Known for being a completely virtual organization without any offices, Toptal is more of a freelance recruitment company than a freelance marketplace. Companies use Toptal to get the top 3% of freelancers in web development, design, and finance. Instead of being able to browse, users answer a few questions and then Toptal finds the best freelancer for the project from their database of experienced professionals.

Pros:

  • Highest quality of work offered among any freelance site
  • Users save time because they don’t have to vet freelancers

Cons:

  • Costs range from $60 – $95 on the hourly scale, $1000 – $1600 per week for part time and $2000 – $3200 per week for full time
  • Platform only for developers, designers and finance professionals

 

craigslist

9) Craigslist

We know Craigslist, which is based in San Francisco, California, is more of a job board than a freelance marketplace.

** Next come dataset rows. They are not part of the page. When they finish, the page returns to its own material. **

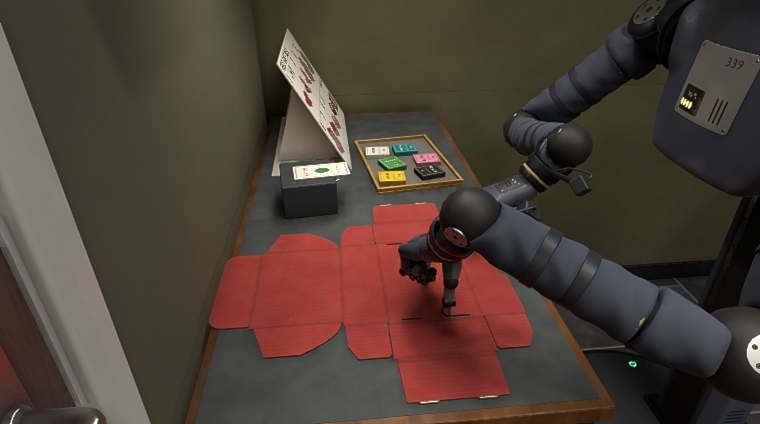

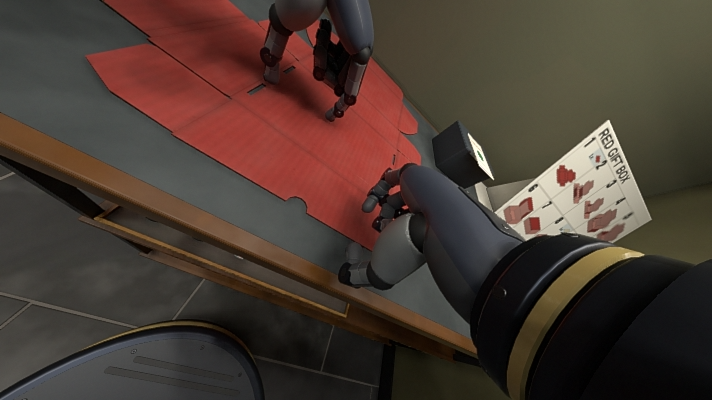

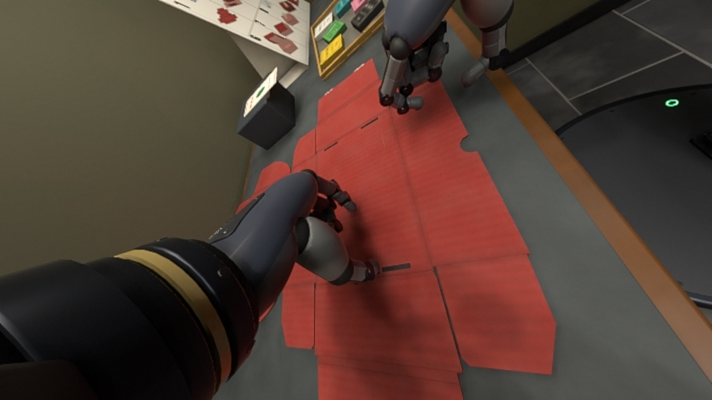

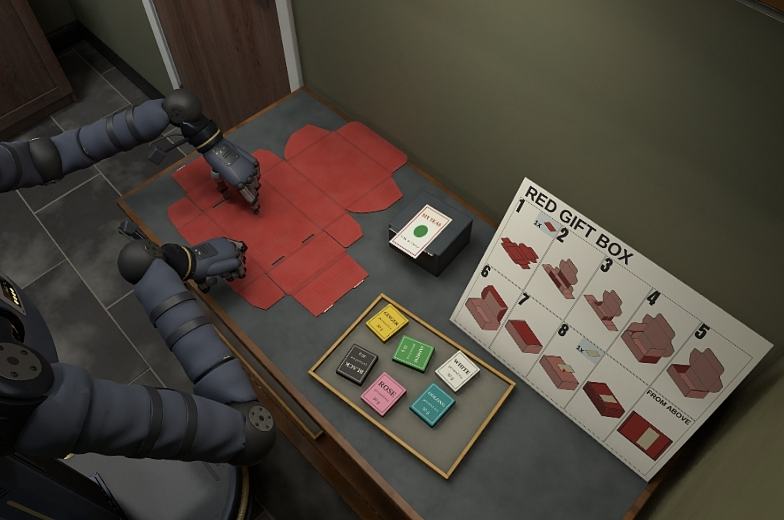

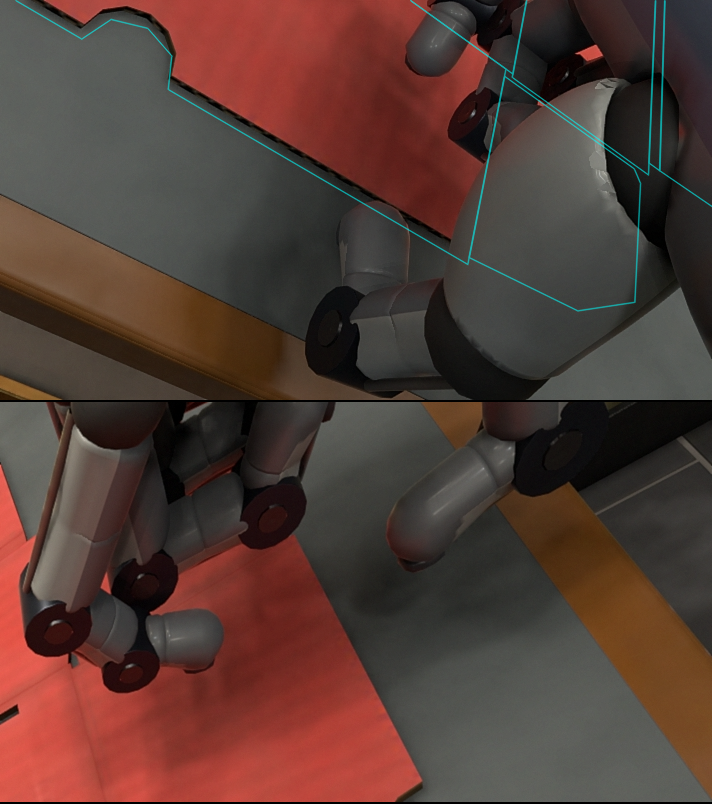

However a lot of freelancers swear by it. If you have the patience to sort through endless scams, Craigslist can be an excellent source of freelance work. It’s also one of the few sites where you can find gigs locally.

Pros:

  • Work found is often easy and offers a good price in return
  • Can search for gigs locally, if you prefer in-office work

Cons:

  • Have to have patience to sort through scams
  • Craigslist is merely the broker and payments are exchanged offsite so payments and work are not secured or guaranteed by host
  • Platform not designed to allow freelancers and clients/employers communicate and share documents through the site making project management difficult

 

myclyq freelance marketplace

10) MyClyq

Based in Los Angeles, California, MyClyq is the newest freelance marketplace to hit the market with their beta becoming available to the public in October 2016. They help clients/employers find trusted freelancers faster by utilizing each of their networks. Each user profile includes links to 4 trusted partners in an attempt to bring word of mouth referrals online. We may be a little biased about this platform because it’s ours, but check it out. You won’t be disappointed. MyClyq Explainer

Pros:

  • Clyq referral system increases freelancer visibility and gives clients/employers a warm lead without ever having to speak to someone
  • Lowest cost of any marketplace at only 9% per project and no monthly fee
  • Only freelance marketplace that offers a deep entertainment industry category
  • Allows clients/employers 3 separate ways to find freelancers (posting a job, browsing for freelancers and using their Clyq) to save valuable time
  • Secure payment and milestone structure allows users to only pay for work they are satisfied with.

Cons:

  • Brand new platform still gaining traction
  • Lack of jobs on the site
  • Small beta glitches still exist throughout the site

We hope this article has given you enough insight about each freelance marketplace to help you find the one that suits you best.